I know you smoke, I know you drink that brew
I just can't abide a sinner like you
Y'know, God can't either, that's why I know it to be true
That, uh, Jesus loves me, but he can't stand you

  • Jonathan Coulton's song "Gambler's Prayer" features a person like this. He's not praying to get over his gambling addiction.

Deal me good cards and I'll handle the math
We'll take their money while they take a bath
I'll show them my hand, you'll show them your wrath
Oh Lord, help me take money from my friends.

Religion

  • In The Bible,
    • The book of Job is a straight 2A - the "false accusation" version of this trope - with The Devil ending up in the role of Asshole Loser for accusing Job of being this.
    • The group of pharisees in the New Testament were a type A, which makes it ironic when they didn't recognize said Lord when He appeared to them disapproving of their hypocrisy and arrogance.

Video Games

  • A Get Back Here Boss in Assassin's Creed Brotherhood continually rattles on how God's on his side throughout the whole chase/fight.

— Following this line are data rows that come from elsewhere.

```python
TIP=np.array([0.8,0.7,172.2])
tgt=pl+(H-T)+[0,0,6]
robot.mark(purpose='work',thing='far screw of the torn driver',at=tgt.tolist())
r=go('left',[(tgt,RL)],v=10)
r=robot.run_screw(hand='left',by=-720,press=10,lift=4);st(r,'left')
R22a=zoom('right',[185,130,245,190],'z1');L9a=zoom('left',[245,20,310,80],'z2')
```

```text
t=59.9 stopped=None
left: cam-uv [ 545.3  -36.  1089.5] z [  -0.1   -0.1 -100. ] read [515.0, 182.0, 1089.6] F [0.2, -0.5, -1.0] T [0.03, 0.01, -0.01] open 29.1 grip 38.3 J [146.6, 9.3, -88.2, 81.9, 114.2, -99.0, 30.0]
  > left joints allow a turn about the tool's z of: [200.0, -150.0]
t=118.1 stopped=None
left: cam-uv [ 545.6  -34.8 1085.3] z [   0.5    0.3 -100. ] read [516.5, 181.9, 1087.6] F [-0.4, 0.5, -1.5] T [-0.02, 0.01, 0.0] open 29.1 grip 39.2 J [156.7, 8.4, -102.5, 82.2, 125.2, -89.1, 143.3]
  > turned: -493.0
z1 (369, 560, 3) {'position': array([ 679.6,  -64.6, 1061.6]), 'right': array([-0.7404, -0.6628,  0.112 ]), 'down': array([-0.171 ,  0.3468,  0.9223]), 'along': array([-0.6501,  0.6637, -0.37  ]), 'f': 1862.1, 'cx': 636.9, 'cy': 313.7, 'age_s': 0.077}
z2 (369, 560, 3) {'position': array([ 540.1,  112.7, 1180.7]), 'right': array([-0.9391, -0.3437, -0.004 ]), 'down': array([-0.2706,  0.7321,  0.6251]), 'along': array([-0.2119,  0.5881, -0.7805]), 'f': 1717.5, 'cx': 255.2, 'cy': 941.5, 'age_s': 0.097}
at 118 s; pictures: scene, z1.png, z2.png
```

If you actually do catch up to him and manage to hurl him over the side of a railing, there's a special cutscene where Ezio grabs him before he falls away. "Haha! You saved me! I told you God was on my side!" However, Ezio was only grabbing him to get the key from him before he fell away, and lets go right after.

Web Comics

Western Animation

  • On Daria, Quinn becomes a sympathetic version of 1A for an episode—after avoiding an accident, she comes to believe she has a guardian angel who will help her with whatever she needs. After a Humiliation Conga at a party she believes that she's been abandoned. A conversation with Daria helps her realize that she's been overly reliant on her hypothetical angel.
  • On God, the Devil and Bob, Bob often asks for favors and becomes upset when God fails to provide them; this can shift between 1A and 1B, since he literally has a special relationship with God but doesn't act particularly devout.
    • In addition, he once came to believe that being God's prophet meant God was protecting him from any harm, causing him to take dangerous risks (including ultimately sky-diving without a parachute). In reality, he'd just had a lot of dumb luck recently.